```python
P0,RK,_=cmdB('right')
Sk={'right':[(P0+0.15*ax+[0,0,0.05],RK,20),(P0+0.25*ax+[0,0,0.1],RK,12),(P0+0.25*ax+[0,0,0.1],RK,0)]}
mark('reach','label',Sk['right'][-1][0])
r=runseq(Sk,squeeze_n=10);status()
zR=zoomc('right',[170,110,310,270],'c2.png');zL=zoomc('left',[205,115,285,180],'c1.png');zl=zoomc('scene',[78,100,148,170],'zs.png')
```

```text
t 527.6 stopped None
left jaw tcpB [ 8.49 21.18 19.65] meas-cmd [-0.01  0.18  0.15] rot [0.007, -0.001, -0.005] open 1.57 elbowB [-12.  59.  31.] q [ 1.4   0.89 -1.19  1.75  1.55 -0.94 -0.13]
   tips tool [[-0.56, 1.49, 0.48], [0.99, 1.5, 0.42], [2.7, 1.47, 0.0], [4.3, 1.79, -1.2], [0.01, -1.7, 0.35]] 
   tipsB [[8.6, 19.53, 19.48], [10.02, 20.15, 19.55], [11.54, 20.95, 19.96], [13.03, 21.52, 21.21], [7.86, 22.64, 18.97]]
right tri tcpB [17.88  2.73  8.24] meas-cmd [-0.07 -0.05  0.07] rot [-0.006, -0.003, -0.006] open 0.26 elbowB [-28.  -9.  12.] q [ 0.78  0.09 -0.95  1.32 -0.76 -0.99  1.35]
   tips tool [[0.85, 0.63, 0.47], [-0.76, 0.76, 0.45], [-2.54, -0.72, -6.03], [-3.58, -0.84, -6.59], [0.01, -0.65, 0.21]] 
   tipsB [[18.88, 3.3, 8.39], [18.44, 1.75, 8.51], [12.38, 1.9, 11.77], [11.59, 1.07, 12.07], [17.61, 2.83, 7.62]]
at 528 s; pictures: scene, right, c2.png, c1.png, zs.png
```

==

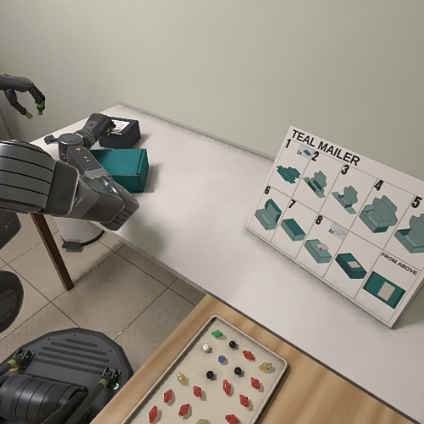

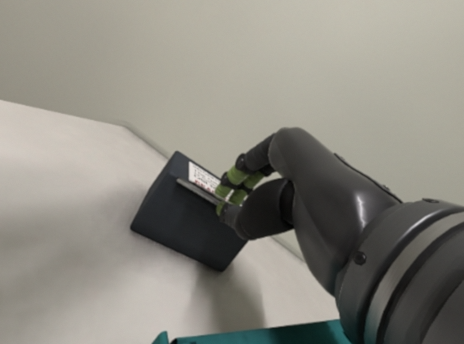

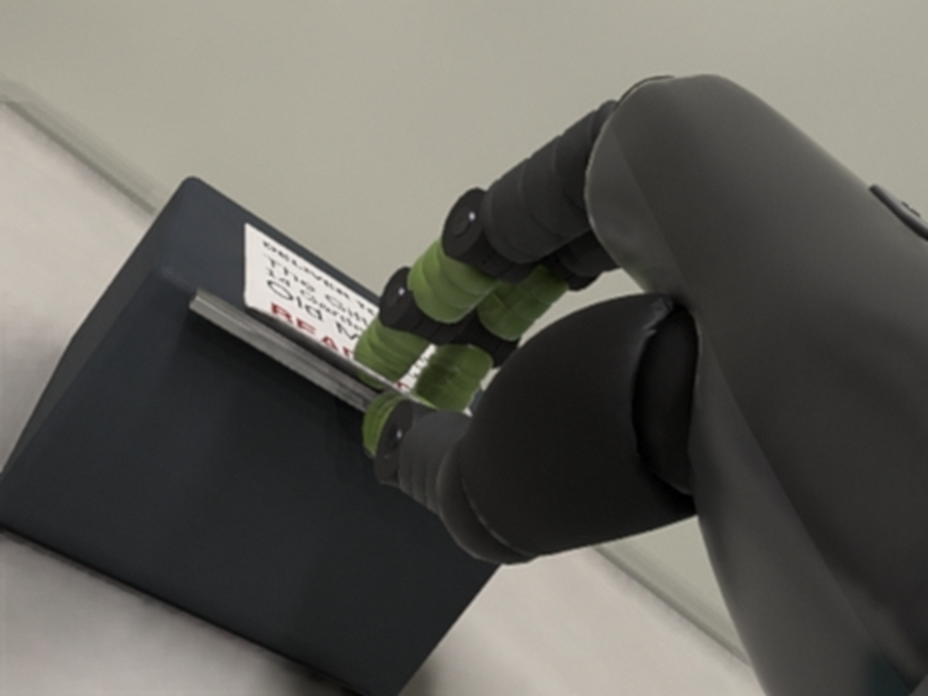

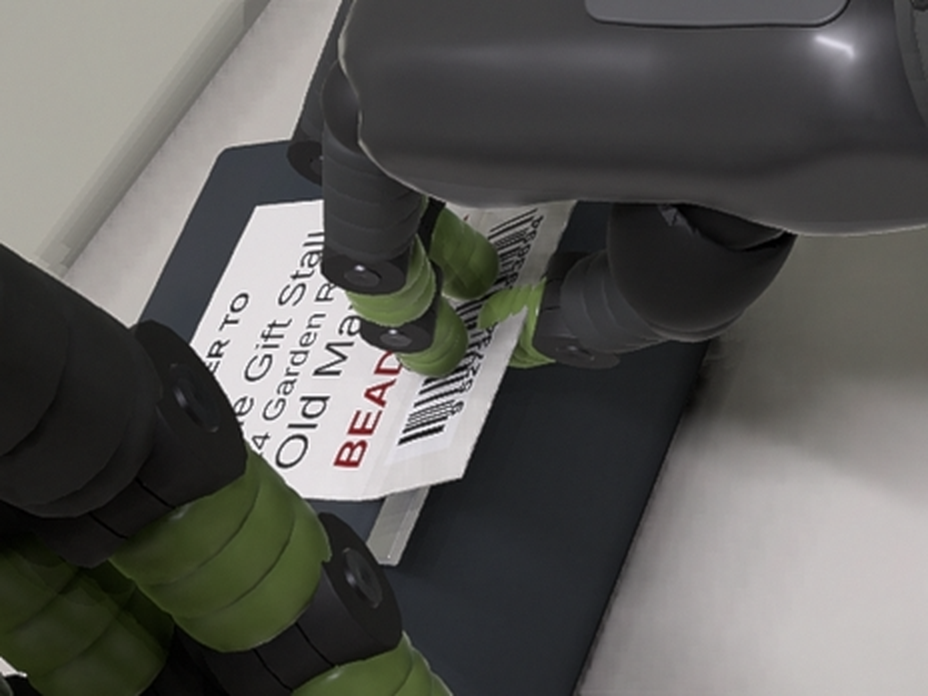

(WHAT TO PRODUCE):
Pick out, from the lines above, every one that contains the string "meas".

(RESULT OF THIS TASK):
left jaw tcpB [ 8.49 21.18 19.65] meas-cmd [-0.01  0.18  0.15] rot [0.007, -0.001, -0.005] open 1.57 elbowB [-12.  59.  31.] q [ 1.4   0.89 -1.19  1.75  1.55 -0.94 -0.13]
right tri tcpB [17.88  2.73  8.24] meas-cmd [-0.07 -0.05  0.07] rot [-0.006, -0.003, -0.006] open 0.26 elbowB [-28.  -9.  12.] q [ 0.78  0.09 -0.95  1.32 -0.76 -0.99  1.35]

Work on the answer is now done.